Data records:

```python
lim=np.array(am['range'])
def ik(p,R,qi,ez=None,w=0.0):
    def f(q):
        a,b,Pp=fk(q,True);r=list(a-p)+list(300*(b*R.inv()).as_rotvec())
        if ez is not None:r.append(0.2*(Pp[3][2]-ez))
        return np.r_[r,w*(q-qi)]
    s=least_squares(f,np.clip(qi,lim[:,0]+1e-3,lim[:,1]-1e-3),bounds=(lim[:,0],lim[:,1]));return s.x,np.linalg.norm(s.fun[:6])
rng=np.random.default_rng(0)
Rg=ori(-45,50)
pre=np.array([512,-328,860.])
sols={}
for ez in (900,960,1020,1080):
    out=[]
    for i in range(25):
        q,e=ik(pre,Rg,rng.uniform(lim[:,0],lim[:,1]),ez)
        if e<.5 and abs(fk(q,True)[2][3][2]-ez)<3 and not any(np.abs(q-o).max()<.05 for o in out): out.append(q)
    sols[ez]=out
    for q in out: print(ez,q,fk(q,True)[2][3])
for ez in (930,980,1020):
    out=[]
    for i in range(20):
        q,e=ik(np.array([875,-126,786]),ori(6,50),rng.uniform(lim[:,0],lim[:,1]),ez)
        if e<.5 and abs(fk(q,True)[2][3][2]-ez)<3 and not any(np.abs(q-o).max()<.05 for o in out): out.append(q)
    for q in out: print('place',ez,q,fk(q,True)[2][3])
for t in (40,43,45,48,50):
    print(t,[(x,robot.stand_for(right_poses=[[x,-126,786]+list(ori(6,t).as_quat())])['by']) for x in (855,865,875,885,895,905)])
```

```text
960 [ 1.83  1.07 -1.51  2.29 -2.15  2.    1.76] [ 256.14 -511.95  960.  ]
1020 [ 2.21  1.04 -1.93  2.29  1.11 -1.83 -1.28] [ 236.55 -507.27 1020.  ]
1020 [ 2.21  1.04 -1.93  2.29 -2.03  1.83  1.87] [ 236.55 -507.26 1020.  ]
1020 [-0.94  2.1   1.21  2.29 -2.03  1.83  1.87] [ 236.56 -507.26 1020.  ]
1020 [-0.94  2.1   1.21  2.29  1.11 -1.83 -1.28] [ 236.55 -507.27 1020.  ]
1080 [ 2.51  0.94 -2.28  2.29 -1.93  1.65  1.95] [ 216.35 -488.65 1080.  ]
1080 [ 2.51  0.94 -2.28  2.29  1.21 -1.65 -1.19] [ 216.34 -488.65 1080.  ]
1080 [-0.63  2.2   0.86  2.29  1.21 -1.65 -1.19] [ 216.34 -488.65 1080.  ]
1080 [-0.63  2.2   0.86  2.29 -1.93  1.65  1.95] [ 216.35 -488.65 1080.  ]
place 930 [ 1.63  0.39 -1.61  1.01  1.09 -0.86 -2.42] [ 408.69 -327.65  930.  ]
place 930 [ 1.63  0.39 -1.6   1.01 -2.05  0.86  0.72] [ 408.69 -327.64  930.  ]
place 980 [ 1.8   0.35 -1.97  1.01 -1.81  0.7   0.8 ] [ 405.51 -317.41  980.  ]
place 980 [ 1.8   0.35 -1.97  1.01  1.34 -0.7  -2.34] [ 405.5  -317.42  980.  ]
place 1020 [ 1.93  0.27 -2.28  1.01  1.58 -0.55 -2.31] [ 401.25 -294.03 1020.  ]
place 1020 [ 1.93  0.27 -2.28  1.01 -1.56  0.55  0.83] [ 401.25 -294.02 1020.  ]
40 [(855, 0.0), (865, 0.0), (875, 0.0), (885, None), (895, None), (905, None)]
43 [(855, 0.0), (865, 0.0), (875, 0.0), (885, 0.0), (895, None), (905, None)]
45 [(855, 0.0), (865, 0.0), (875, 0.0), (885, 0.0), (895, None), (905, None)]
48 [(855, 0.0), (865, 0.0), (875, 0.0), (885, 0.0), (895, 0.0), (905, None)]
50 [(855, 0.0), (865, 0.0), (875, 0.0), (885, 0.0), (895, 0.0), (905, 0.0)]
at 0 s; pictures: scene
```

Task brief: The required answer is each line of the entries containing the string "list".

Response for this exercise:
        a,b,Pp=fk(q,True);r=list(a-p)+list(300*(b*R.inv()).as_rotvec())
    print(t,[(x,robot.stand_for(right_poses=[[x,-126,786]+list(ori(6,t).as_quat())])['by']) for x in (855,865,875,885,895,905)])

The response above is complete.